I just wanted to say re: the loud speaker thing - my DH always puts his mum and dad on loudspeaker when they ring or when he rings them. He likes to do it cos they talk a lot and he forgets all the family gossip news as soon as the phone goes down ! In one ear and out the other.

He hates having to remember and retell it all to me so just bungs it on loudspeaker so the whole room (of women who are actually taking it in) hears it all and he just makes appropriate noises 🤣

Confusedhormonal · 16/10/2025 09:15

My mum says she is nice and family orientated and has welcomed her. Says though she is too much at times. Says my brother is happy. He does look happy. She does try and make an effort. But think she doesn’t realise that we are not super close and don’t do much as a family except meet up for a day.

suppose looking at it her family unit also includes her friends. So when I have gone for family days and parties it’s her and her massive group of friends plus the 4 of us. Lovely to get invited but they get drunk and loud which is not us.

OP posts:
SunnySideDeepDown · 16/10/2025 09:18

Yes it’s odd and controlling.

If this were a man saying a women couldn’t see her own family without him, it would be seen as awful.
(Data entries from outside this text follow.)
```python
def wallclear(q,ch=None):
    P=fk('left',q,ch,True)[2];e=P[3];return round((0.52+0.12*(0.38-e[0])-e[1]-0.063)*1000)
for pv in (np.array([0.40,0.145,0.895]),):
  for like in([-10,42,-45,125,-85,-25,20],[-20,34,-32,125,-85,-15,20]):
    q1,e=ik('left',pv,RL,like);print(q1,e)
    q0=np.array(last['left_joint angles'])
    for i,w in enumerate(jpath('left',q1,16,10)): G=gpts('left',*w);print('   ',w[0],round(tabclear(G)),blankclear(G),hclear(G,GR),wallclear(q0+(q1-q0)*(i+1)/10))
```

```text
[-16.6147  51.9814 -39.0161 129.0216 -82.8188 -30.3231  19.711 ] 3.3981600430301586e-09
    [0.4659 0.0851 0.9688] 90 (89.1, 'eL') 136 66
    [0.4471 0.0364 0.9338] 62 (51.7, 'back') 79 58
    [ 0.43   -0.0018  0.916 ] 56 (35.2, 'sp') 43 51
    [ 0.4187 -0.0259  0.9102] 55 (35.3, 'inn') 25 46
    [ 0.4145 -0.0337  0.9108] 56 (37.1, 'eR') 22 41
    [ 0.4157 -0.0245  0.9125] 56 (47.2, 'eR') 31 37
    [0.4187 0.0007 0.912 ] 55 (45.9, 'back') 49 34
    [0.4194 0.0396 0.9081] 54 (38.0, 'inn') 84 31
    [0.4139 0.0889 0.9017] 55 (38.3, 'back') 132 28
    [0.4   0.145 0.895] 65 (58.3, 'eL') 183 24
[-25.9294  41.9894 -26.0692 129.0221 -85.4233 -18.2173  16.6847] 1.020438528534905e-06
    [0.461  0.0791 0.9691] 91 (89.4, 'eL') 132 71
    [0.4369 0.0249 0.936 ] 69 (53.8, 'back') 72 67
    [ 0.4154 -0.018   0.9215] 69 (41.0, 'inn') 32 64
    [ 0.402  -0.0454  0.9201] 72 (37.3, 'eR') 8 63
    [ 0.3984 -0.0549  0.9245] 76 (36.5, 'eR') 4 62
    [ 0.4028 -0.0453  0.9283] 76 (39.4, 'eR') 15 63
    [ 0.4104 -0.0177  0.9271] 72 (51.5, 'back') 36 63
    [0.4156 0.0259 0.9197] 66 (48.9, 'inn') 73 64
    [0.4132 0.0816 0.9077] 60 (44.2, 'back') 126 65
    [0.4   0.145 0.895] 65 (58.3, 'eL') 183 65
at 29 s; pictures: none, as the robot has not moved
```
Id be having a word with brother, that it’s not normal and he doesn’t need her permission to see family.

FuzzyWolf · 16/10/2025 09:26

Ring your brother this weekend as you know his partner is out and explain to him that this is controlling and potentially abusive behaviour. Just reassure him that you will be there for him if his partner crosses the line of what’s acceptable and he is to always remember that.

BauhausOfEliott · 16/10/2025 11:08

Yeah, that's incredibly controlling and weird of her and if that was my brother and there was a pattern forming, I'd be concerned.